Mercury Pollution From Cement Kilns

More than seven years after a federal court ordered the U.S. Environmental Protection Agency (EPA) to regulate toxic mercury pollution from cement kilns, no action has been taken to curb these dangerous and rapidly growing emissions from over 150 plants located across the nation. A major new study to be released on July 23, 2008 by Earthjustice and the Environmental Integrity Project (EIP) will document the severely underestimated problem of mercury emissions from cement kilns and the EPA’s failure to control them.

Cement kilns produce cement, the main ingredient in concrete. The unregulated kilns are found in many major U.S. urban areas, including cement plants in AL, CA, IA, IL, MD, MI, MT, NY, OR, SC, and WA state (which are highlighted in the report).

Mercury pollution has impaired rivers, lakes, streams and even oceans, making certain fish unsafe to eat. The Earthjustice/EIP study will show that the toxic mercury emissions from cement kilns far exceed EPA estimates. It also will raise major questions regarding the adequacy of cement companies’ mercury reporting. The report from the two groups outlines the steps that federal and state officials should take now to deal with this major public health threat.

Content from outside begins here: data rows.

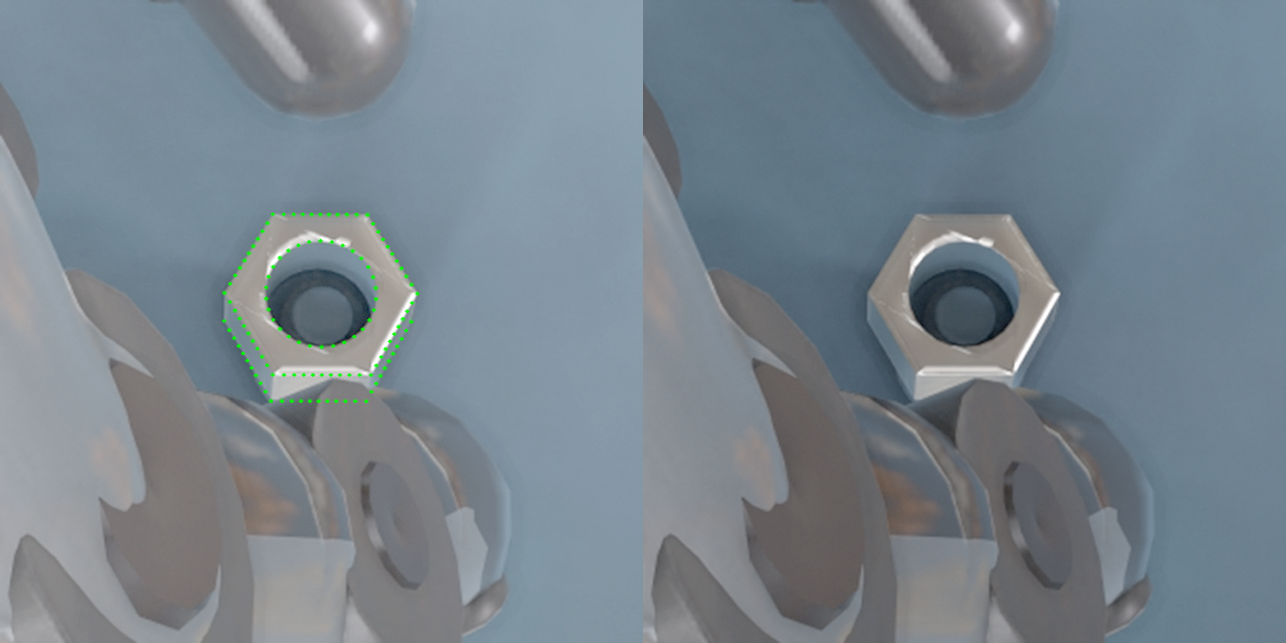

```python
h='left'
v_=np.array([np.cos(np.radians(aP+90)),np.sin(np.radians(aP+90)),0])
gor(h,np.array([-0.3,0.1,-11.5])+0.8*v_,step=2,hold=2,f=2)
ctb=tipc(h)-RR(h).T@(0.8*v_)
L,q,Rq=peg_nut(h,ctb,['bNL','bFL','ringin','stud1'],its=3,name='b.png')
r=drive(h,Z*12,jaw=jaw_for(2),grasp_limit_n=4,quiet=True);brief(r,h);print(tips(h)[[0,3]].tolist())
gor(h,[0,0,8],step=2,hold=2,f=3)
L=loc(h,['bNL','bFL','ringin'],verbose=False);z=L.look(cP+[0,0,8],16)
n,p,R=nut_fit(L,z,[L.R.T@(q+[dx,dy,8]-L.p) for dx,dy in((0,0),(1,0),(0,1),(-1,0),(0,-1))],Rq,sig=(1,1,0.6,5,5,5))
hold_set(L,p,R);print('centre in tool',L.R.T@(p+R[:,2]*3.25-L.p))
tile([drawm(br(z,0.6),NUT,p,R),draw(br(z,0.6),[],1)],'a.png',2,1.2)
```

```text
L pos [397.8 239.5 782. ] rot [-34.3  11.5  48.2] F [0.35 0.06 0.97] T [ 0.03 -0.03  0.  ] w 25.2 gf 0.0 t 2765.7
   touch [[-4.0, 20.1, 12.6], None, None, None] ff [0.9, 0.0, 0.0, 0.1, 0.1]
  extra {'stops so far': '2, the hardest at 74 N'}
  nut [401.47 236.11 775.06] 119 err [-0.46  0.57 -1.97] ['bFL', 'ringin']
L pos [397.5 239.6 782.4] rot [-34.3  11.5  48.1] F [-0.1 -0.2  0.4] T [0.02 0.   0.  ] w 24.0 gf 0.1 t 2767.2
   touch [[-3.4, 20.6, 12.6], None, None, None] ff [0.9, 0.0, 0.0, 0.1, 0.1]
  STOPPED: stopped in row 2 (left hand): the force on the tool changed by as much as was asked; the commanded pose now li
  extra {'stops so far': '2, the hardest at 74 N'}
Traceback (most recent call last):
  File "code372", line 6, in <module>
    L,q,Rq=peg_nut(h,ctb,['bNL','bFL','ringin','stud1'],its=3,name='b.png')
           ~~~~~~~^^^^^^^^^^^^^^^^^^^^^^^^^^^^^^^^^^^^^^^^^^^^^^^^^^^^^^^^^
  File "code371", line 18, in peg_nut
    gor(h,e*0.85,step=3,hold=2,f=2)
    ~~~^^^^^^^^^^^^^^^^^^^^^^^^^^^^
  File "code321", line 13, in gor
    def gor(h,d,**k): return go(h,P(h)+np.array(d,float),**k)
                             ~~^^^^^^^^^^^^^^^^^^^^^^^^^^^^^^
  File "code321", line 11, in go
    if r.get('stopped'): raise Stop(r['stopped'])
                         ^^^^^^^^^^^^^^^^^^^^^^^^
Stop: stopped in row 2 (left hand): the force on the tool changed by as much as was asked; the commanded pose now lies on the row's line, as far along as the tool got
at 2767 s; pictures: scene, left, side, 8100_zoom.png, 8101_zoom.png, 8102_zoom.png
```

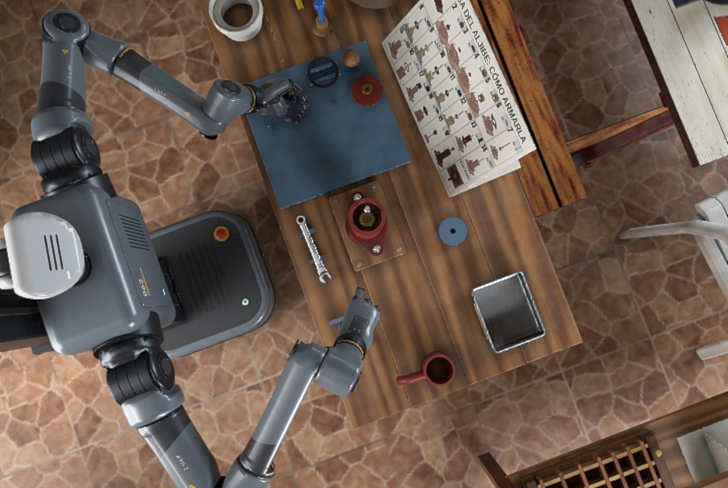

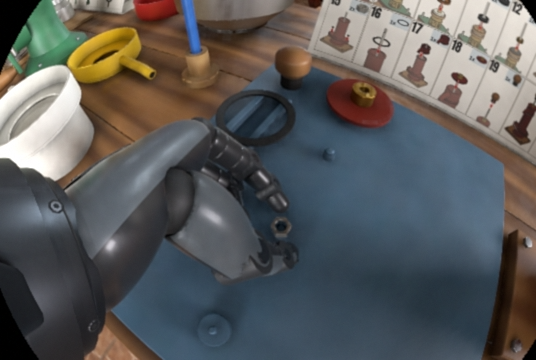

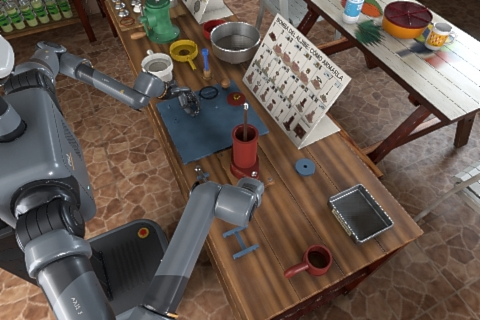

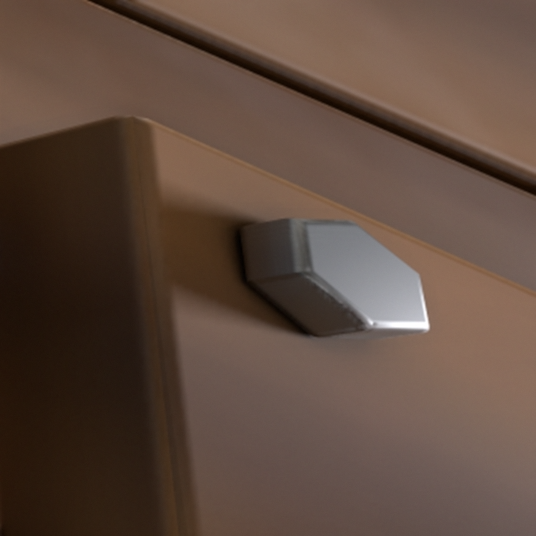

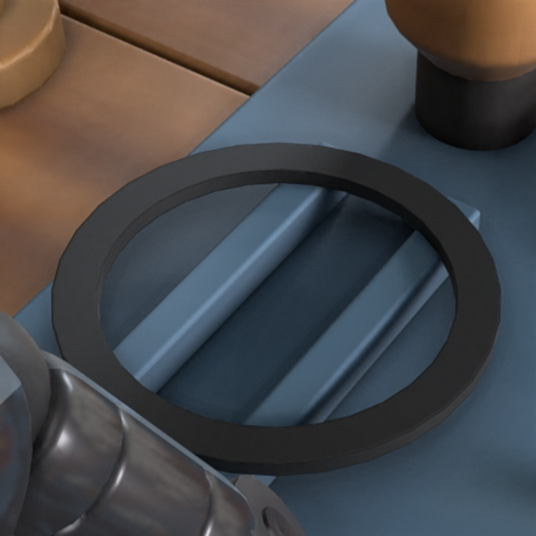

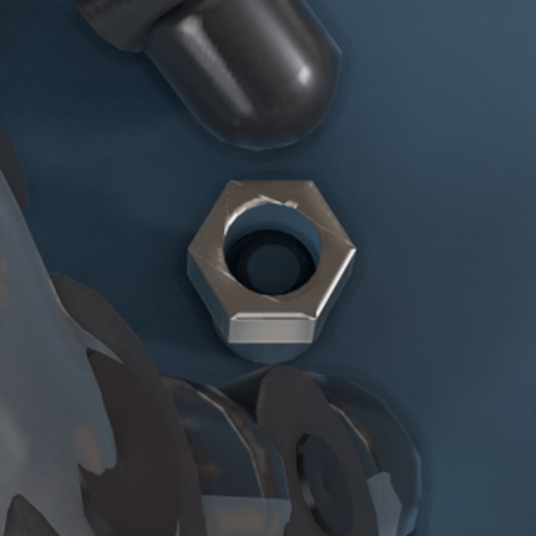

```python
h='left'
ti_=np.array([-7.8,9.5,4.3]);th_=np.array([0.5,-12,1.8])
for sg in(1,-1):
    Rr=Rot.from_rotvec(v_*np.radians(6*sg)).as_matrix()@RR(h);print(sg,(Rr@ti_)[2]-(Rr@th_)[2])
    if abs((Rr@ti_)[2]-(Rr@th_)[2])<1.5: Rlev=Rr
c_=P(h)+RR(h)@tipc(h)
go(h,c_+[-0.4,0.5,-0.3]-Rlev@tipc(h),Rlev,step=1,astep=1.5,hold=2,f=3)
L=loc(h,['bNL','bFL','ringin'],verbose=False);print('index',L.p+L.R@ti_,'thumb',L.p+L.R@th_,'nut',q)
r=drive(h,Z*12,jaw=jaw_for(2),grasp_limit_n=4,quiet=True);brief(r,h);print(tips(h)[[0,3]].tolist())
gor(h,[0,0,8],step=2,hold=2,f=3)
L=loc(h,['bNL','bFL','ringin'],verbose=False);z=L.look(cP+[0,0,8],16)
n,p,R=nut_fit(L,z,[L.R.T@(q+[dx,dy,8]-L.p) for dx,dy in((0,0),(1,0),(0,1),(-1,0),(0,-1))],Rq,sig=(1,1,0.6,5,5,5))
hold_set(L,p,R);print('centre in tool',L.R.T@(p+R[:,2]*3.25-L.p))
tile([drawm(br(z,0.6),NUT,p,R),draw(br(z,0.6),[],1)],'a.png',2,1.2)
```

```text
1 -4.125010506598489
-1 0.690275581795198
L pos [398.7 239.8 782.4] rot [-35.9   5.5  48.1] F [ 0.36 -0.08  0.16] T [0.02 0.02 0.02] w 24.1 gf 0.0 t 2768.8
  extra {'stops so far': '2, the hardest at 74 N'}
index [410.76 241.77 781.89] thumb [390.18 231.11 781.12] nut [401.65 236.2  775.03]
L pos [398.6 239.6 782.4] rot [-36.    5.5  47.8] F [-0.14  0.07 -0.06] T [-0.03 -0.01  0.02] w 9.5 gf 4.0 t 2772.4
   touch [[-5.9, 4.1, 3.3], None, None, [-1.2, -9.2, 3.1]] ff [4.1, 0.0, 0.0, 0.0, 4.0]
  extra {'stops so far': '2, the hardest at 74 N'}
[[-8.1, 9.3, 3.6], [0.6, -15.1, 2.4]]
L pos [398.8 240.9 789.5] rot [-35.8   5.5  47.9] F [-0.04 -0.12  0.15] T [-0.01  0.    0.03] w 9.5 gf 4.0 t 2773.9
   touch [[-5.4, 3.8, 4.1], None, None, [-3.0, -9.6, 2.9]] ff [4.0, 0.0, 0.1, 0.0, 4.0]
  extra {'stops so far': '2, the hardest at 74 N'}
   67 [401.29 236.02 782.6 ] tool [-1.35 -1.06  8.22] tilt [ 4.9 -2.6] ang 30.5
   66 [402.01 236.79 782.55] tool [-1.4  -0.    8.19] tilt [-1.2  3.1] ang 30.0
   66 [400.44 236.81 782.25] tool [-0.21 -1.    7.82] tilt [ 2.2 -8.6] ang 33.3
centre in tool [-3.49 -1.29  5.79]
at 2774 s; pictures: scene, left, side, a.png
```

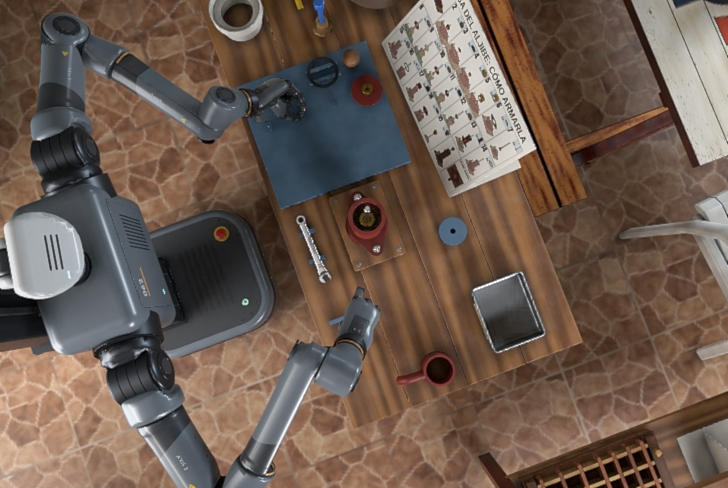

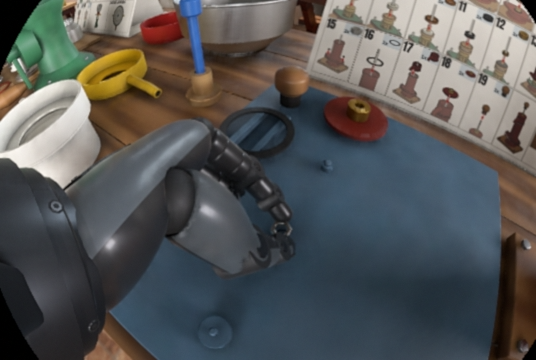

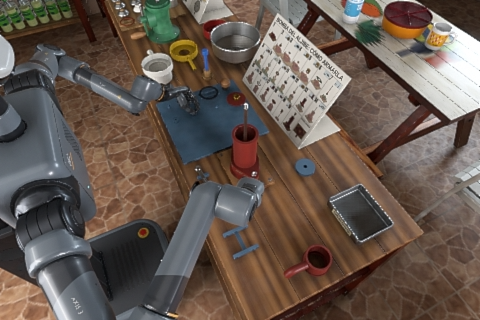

Mercury is a dangerous neurotoxin, interfering with the brain and nervous system. According to the report, kilns are considered the top unregulated source of dangerous a pollutant that acts as a neurotoxin.

Exposure to mercury can be particularly hazardous for pregnant women and small children. During the first several years of life, a child’s brain is still developing and rapidly absorbing nutrients. Prenatal and infant mercury exposure can cause mental retardation, cerebral palsy, deafness, and blindness.The EPA estimates that 15% of women of childbearing age, or one out of every six, have enough mercury in their blood to put a baby at risk of cognitive and developmental damage.

Mercury poses a threat to adult men, as well as women and children. In adults, mercury poisoning can adversely affect fertility and blood pressure regulation and can cause memory loss, tremors, vision loss, and numbness of the fingers and toes.

An online news conference will be held on July 23, 2008 at 1:30 p.m. EDT in conjunction with the release of the report. Anyone interested in participating in the news conference (with full, two-way Q&A) can call 800-860-2442 and ask for the “cement kiln toxic pollution study” news event.

News event speakers will be:
* Earthjustice staff attorney James Pew;
* Environmental Integrity Project Director Eric Schaeffer; and
* Marti Sinclair, chairperson, Sierra Club National Air committee (Cincinnati, OH).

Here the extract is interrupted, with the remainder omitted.